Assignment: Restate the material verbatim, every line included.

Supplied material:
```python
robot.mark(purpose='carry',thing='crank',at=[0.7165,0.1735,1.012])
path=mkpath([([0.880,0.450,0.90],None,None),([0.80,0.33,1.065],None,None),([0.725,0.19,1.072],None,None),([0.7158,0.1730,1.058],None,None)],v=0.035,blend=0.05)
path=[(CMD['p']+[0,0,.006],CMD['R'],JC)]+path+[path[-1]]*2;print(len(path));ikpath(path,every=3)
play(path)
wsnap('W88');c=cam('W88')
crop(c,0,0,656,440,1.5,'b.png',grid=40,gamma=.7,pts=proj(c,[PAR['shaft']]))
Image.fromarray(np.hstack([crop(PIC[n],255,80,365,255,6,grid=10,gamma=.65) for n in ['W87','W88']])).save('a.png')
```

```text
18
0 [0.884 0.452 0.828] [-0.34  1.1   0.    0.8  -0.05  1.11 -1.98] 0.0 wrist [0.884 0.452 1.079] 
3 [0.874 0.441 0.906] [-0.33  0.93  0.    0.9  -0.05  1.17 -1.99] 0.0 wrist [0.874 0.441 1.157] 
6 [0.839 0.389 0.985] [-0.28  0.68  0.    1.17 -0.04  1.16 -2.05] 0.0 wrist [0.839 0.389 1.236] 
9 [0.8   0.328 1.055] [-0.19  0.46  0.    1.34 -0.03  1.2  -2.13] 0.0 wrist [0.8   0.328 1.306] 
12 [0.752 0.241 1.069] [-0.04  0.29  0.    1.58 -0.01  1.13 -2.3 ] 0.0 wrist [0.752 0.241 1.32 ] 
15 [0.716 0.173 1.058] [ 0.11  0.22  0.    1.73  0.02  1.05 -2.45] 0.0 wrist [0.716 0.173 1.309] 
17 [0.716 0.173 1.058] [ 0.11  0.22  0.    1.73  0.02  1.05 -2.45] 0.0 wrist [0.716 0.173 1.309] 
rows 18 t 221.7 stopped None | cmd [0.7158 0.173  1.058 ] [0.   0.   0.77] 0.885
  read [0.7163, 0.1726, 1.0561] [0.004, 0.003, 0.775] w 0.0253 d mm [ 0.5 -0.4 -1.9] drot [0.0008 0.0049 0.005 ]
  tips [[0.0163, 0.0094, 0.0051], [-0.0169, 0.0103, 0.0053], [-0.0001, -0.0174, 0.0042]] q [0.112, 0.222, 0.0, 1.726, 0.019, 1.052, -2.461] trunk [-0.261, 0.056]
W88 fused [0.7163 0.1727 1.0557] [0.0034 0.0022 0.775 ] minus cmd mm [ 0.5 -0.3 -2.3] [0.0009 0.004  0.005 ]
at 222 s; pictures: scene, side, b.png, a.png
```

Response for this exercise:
```python
robot.mark(purpose='carry',thing='crank',at=[0.7165,0.1735,1.012])
path=mkpath([([0.880,0.450,0.90],None,None),([0.80,0.33,1.065],None,None),([0.725,0.19,1.072],None,None),([0.7158,0.1730,1.058],None,None)],v=0.035,blend=0.05)
path=[(CMD['p']+[0,0,.006],CMD['R'],JC)]+path+[path[-1]]*2;print(len(path));ikpath(path,every=3)
play(path)
wsnap('W88');c=cam('W88')
crop(c,0,0,656,440,1.5,'b.png',grid=40,gamma=.7,pts=proj(c,[PAR['shaft']]))
Image.fromarray(np.hstack([crop(PIC[n],255,80,365,255,6,grid=10,gamma=.65) for n in ['W87','W88']])).save('a.png')
```

```text
18
0 [0.884 0.452 0.828] [-0.34  1.1   0.    0.8  -0.05  1.11 -1.98] 0.0 wrist [0.884 0.452 1.079] 
3 [0.874 0.441 0.906] [-0.33  0.93  0.    0.9  -0.05  1.17 -1.99] 0.0 wrist [0.874 0.441 1.157] 
6 [0.839 0.389 0.985] [-0.28  0.68  0.    1.17 -0.04  1.16 -2.05] 0.0 wrist [0.839 0.389 1.236] 
9 [0.8   0.328 1.055] [-0.19  0.46  0.    1.34 -0.03  1.2  -2.13] 0.0 wrist [0.8   0.328 1.306] 
12 [0.752 0.241 1.069] [-0.04  0.29  0.    1.58 -0.01  1.13 -2.3 ] 0.0 wrist [0.752 0.241 1.32 ] 
15 [0.716 0.173 1.058] [ 0.11  0.22  0.    1.73  0.02  1.05 -2.45] 0.0 wrist [0.716 0.173 1.309] 
17 [0.716 0.173 1.058] [ 0.11  0.22  0.    1.73  0.02  1.05 -2.45] 0.0 wrist [0.716 0.173 1.309] 
rows 18 t 221.7 stopped None | cmd [0.7158 0.173  1.058 ] [0.   0.   0.77] 0.885
  read [0.7163, 0.1726, 1.0561] [0.004, 0.003, 0.775] w 0.0253 d mm [ 0.5 -0.4 -1.9] drot [0.0008 0.0049 0.005 ]
  tips [[0.0163, 0.0094, 0.0051], [-0.0169, 0.0103, 0.0053], [-0.0001, -0.0174, 0.0042]] q [0.112, 0.222, 0.0, 1.726, 0.019, 1.052, -2.461] trunk [-0.261, 0.056]
W88 fused [0.7163 0.1727 1.0557] [0.0034 0.0022 0.775 ] minus cmd mm [ 0.5 -0.3 -2.3] [0.0009 0.004  0.005 ]
at 222 s; pictures: scene, side, b.png, a.png
```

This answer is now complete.